Толмач из Посольского приказа переложил речи Иоанна на язык латинский и приготовился ответ иезуита Антония Поссевина обратно на российский переводить. В этот момент один из сопровождавших папского посла братьев-иезуитов нагнулся к уху другого и прошептал, окинув взором всю палату:
– Сей двор яко смиренная обитель иноков, которая черным цветом одежд изъявляет мрачность души Иоанновой.
Второй, улыбнувшись уголками губ замечанию юного брата, едва заметно кивнул ему. Тут Антоний с живостью и жаром принялся излагать:
– Не мысли, о государь! Чтобы святой отец нудил тебя оставить веру греческую – нет, он желает единственно, чтобы ты, имея ум глубокий и просвещенный, исследовал деяния первых ее соборов и все истинное, все древнее навеки утвердил в своем царстве как закон неизменяемый. Тогда исчезнет разнествие между восточною и римскою церковию; тогда мы все будем единым телом Иисуса Христа, к радости единого, истинного, Богом установленного пастыря церкви. Государь, моля святого отца доставить тишину Европе и соединить всех христианских венценосцев для одоления неверных, не признаешь ли его сам главою христианства?
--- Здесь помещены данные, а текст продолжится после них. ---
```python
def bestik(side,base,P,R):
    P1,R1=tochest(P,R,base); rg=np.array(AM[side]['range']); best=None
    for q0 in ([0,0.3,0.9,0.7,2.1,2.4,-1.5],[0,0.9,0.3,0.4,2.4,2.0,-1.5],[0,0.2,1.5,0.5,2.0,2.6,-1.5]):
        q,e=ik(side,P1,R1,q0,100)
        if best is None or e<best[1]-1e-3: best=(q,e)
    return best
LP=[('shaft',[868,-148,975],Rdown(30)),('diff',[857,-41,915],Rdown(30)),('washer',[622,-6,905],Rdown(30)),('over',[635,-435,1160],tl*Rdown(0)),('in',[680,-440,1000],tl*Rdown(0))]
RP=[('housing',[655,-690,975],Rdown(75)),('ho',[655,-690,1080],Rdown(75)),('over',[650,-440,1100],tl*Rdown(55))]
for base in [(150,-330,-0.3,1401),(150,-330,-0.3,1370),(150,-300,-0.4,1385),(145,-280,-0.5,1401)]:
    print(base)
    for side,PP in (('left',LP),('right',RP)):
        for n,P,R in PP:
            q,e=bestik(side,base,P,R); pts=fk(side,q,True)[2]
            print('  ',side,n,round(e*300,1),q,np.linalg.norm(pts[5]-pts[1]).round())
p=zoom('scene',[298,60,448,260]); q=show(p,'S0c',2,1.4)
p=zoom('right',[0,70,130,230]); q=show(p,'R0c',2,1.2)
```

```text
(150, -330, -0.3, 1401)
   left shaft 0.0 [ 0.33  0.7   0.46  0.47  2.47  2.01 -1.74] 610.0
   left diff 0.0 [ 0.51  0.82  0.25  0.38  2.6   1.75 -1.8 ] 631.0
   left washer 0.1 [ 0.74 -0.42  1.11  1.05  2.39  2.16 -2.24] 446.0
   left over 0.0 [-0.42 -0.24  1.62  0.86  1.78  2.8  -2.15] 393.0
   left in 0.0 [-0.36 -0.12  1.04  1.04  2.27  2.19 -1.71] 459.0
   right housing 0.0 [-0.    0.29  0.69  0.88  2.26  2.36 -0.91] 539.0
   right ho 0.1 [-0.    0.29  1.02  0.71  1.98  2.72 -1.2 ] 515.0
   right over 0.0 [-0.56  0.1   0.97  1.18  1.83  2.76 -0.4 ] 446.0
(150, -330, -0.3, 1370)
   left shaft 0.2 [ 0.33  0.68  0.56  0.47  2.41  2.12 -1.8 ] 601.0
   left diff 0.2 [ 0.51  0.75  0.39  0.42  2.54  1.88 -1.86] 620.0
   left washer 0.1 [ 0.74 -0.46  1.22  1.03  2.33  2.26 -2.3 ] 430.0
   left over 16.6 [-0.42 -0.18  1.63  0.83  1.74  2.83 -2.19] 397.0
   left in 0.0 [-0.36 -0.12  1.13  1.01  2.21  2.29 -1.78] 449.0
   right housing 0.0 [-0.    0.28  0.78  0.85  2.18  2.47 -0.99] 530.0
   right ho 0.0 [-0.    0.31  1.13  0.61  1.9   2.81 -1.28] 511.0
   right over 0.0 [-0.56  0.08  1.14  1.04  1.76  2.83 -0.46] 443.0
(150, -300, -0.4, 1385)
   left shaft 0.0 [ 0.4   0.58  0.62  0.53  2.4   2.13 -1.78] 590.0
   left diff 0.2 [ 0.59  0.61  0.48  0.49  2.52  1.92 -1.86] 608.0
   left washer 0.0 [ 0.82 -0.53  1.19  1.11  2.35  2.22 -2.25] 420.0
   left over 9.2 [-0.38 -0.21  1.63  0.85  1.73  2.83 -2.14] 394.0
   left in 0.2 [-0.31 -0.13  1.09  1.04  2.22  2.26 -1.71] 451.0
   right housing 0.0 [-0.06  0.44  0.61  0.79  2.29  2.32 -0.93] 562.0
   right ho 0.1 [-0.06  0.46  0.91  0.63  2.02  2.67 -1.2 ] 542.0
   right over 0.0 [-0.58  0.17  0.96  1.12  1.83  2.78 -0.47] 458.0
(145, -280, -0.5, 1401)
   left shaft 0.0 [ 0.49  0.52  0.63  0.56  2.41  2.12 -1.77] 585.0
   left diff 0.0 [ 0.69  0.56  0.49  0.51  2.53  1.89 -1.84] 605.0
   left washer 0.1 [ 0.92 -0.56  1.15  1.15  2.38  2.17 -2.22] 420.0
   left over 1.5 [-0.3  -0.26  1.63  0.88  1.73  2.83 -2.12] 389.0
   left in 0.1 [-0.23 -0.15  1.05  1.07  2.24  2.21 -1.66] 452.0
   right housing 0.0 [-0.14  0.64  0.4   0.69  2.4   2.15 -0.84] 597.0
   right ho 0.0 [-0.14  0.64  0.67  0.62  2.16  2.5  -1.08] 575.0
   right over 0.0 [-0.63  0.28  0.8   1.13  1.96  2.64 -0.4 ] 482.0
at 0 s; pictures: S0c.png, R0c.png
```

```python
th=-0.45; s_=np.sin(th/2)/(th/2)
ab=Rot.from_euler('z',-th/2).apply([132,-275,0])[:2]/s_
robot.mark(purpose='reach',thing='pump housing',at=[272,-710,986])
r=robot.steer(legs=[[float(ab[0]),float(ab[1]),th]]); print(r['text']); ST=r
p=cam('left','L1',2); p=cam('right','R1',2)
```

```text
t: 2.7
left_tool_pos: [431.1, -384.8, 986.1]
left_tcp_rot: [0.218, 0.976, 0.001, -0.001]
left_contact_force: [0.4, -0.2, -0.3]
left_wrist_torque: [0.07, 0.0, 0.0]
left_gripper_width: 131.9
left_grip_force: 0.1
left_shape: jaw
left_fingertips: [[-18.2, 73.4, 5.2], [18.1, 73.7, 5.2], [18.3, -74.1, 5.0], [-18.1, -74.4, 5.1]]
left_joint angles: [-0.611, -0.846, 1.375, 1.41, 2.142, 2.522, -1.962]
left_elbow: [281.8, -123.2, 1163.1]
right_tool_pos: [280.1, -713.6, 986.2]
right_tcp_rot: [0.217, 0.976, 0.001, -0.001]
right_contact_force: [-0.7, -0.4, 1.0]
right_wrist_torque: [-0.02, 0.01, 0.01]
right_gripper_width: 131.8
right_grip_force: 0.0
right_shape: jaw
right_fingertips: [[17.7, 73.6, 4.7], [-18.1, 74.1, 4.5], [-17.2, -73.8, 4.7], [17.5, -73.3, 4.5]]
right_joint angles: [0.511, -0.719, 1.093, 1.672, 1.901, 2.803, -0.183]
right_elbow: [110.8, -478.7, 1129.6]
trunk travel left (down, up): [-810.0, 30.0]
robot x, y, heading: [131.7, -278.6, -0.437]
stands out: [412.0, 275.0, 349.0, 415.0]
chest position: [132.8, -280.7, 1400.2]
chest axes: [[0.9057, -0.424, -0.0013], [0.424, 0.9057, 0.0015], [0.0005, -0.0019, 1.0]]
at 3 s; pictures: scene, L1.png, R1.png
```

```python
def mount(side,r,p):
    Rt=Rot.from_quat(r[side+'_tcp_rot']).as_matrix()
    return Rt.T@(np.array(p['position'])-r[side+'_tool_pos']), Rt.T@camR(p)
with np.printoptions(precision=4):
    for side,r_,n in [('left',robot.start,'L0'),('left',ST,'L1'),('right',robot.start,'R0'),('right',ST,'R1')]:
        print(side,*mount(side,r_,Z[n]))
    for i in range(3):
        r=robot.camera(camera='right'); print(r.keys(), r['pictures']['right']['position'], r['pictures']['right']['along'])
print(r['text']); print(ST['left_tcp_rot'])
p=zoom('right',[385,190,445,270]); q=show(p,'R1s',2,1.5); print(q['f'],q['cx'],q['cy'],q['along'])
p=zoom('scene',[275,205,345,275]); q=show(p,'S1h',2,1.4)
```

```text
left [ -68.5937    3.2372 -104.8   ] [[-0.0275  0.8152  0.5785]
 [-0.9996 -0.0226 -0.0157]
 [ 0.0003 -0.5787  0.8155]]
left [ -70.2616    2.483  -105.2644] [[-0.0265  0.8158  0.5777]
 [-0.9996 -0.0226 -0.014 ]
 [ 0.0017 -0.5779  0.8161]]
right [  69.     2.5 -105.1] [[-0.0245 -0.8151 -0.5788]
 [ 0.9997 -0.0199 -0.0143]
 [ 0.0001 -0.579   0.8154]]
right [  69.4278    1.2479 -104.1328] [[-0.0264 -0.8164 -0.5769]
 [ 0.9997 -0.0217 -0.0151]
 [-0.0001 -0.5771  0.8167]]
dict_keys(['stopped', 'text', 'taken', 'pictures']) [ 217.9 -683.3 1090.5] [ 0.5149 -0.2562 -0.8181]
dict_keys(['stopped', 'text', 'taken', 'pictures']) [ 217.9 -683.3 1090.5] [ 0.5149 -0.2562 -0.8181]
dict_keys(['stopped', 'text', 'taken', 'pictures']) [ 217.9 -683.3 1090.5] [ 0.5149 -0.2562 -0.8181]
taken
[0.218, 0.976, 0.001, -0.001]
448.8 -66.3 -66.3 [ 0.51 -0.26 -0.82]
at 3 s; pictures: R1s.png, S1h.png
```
Не изъявил ли ты особенного уважения к апостольской римской вере, дозволив всякому, кто исповедует оную, жить свободно в российских владениях и молиться Всевышнему по ее святым обрядам, ты, царь великий, никем не нудимый к сему торжеству истины, но движимый явно волею Царя Царей, без коей лист древесный не падает с ветви?